Kavey Eats received a complimentary subscription from Eat Your Books.

 

A Friendly Argument

I wasn’t expecting an invitation to The House of Ho. I got into a friendly argument with Bobby Chinn you see…

I was a guest in the audience for a panel discussion about the Future of London’s Dining Scene hosted by Land Securities, a property development company behind the new Nova complex in Victoria. Nicholas Lander (former restaurateur and FT restaurant correspondent) chaired the discussion, with input from Henry Dimbleby (founder of Leon), Kate Spicer (journalist), Martin Morales (restaurateur, founder of Ceviche) and Bobby Chinn (restaurateur, founder of The House of Ho).

In reality, there was very little discussion on the future of the dining scene. Instead, the chatting was mainly centred on where we are today, how we got here and what is popular right now. The rise of social media and blogging was inevitably raised, during which Bobby Chinn took issue with a blogger who’d posted a review of his restaurant after visiting on the first day. He was also frustrated by that blogger’s willingness to pass comment on the authenticity of his Vietnamese food without ever having stepped foot in Vietnam.

As input from the audience was encouraged, I stood up and asked a question. Was the visit during a soft launch, with reduced prices to mitigate potential teething issues or was the restaurant charging full prices on the date of the visit? On the first full price day, he replied. Whilst I agree that it’s a little surprising to pass judgement on a new restaurant so early on, I pointed out that bloggers are not professional food critics, rather we are, in the main part, enthusiastic consumers with a voice. As such, if a restaurant is charging customers full price for its food, it should accept being judged on that basis.

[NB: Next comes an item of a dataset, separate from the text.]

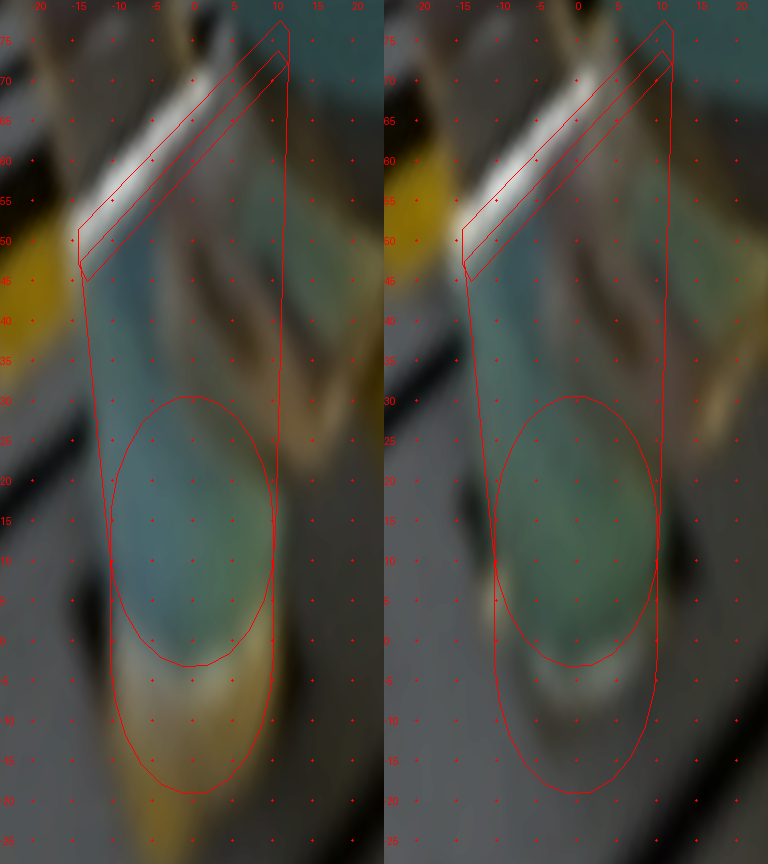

We had a bit of friendly but passionate back and forth on the topic (with Bobby suggesting that bloggers might like to sink their own money into opening a new restaurant to appreciate how it feels) before Nick moved the discussion forward.

I should add too that Bobby clarified that bloggers have been pretty good for his business on the whole and he’s appreciated their coverage, which has mainly been positive.

After the panel session was over, I made my way over to introduce myself properly to Bobby and to say that, whilst I don’t tend to review restaurants quite that early on, mostly because I rarely rush to visit when places are so new, I stood by my statement that full prices means being fully open to criticism. Also, I felt that he had conflated two distinct issues – the right or wrongs of posting a review in the early days and the rights and wrongs of commenting on authenticity of a cuisine without the experience or knowledge to do so intelligently. I wondered if his frustration at the second aspect was colouring his feedback on the first.

In any case, I thanked him for engaging in debate so openly and exchanged business cards.

To my delight, as I was getting ready to leave at the end of the evening, Ranjit Mathrani (one of the owners of Veeraswamy, Chutney Mary and Masala Zone restaurants) approached me, shook my hand and told me he was in complete agreement with me, that I had spoken well and he too felt that as soon as a restaurant is charging full price, it should expect to be judged.

A week later, an unexpected invitation arrived from The House of Ho’s marketing manager, inviting me to come in and visit. After such an intense and engaging first meeting with owner Bobby, I couldn’t say no!

Bobby Chinn

So, who is Bobby Chinn? Well, as I discovered, he’s a larger than life character with a story to match. In his recently published cookbook, Bobby Chinn’s Vietnamese Food, he describes himself as an “ethnic mutt” – half Chinese-half Egyptian – who grew up in New Zealand, England and America. I suggest you read the book to follow the story in full but in a nutshell: in the mid 1990s Chinn’s father identified Vietnamese cuisine as one that would soon explode in popularity around the world. So Bobby moved to Vietnam, having recently discovered a love and skill for cooking, ended up establishing restaurants in Saigon then Hanoi, and became a genuine authority on authentic Vietnamese cooking in the process. At the same time, he launched his television career with a show about Asian food for Discovery Network Travel and Living.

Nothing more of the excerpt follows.